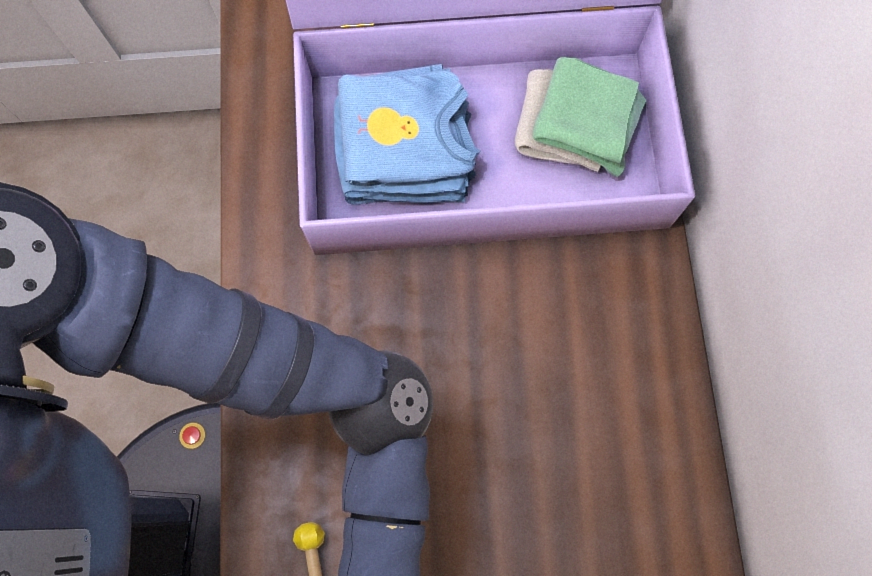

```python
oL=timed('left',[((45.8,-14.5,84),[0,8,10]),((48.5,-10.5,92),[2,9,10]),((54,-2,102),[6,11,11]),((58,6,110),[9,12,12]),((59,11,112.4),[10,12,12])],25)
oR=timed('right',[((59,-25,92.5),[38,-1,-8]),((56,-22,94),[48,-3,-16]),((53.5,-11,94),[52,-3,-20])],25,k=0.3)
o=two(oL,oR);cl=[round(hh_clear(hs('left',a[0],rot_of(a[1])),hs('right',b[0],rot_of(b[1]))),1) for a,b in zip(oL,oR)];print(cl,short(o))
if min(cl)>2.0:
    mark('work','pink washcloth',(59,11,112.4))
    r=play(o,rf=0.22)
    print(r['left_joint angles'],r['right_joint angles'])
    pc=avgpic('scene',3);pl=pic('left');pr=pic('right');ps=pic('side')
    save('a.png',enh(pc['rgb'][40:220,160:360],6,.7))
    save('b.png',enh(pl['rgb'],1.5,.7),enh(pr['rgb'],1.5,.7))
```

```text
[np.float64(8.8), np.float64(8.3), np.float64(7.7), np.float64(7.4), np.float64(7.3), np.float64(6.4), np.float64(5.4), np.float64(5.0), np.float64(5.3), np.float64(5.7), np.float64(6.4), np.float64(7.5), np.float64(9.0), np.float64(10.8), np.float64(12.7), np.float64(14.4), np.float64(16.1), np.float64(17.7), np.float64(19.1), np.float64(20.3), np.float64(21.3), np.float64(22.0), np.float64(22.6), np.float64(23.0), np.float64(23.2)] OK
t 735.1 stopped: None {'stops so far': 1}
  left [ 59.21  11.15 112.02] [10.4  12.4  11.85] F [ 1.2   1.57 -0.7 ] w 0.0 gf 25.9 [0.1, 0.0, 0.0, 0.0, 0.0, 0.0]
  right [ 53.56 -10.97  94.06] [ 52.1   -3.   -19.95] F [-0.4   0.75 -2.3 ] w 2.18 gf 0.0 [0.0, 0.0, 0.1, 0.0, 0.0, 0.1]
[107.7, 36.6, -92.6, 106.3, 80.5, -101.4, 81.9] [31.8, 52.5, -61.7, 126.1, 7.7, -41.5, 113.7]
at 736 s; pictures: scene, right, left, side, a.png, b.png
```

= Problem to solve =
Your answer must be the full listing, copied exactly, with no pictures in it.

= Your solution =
```python
oL=timed('left',[((45.8,-14.5,84),[0,8,10]),((48.5,-10.5,92),[2,9,10]),((54,-2,102),[6,11,11]),((58,6,110),[9,12,12]),((59,11,112.4),[10,12,12])],25)
oR=timed('right',[((59,-25,92.5),[38,-1,-8]),((56,-22,94),[48,-3,-16]),((53.5,-11,94),[52,-3,-20])],25,k=0.3)
o=two(oL,oR);cl=[round(hh_clear(hs('left',a[0],rot_of(a[1])),hs('right',b[0],rot_of(b[1]))),1) for a,b in zip(oL,oR)];print(cl,short(o))
if min(cl)>2.0:
    mark('work','pink washcloth',(59,11,112.4))
    r=play(o,rf=0.22)
    print(r['left_joint angles'],r['right_joint angles'])
    pc=avgpic('scene',3);pl=pic('left');pr=pic('right');ps=pic('side')
    save('a.png',enh(pc['rgb'][40:220,160:360],6,.7))
    save('b.png',enh(pl['rgb'],1.5,.7),enh(pr['rgb'],1.5,.7))
```

```text
[np.float64(8.8), np.float64(8.3), np.float64(7.7), np.float64(7.4), np.float64(7.3), np.float64(6.4), np.float64(5.4), np.float64(5.0), np.float64(5.3), np.float64(5.7), np.float64(6.4), np.float64(7.5), np.float64(9.0), np.float64(10.8), np.float64(12.7), np.float64(14.4), np.float64(16.1), np.float64(17.7), np.float64(19.1), np.float64(20.3), np.float64(21.3), np.float64(22.0), np.float64(22.6), np.float64(23.0), np.float64(23.2)] OK
t 735.1 stopped: None {'stops so far': 1}
  left [ 59.21  11.15 112.02] [10.4  12.4  11.85] F [ 1.2   1.57 -0.7 ] w 0.0 gf 25.9 [0.1, 0.0, 0.0, 0.0, 0.0, 0.0]
  right [ 53.56 -10.97  94.06] [ 52.1   -3.   -19.95] F [-0.4   0.75 -2.3 ] w 2.18 gf 0.0 [0.0, 0.0, 0.1, 0.0, 0.0, 0.1]
[107.7, 36.6, -92.6, 106.3, 80.5, -101.4, 81.9] [31.8, 52.5, -61.7, 126.1, 7.7, -41.5, 113.7]
at 736 s; pictures: scene, right, left, side, a.png, b.png
```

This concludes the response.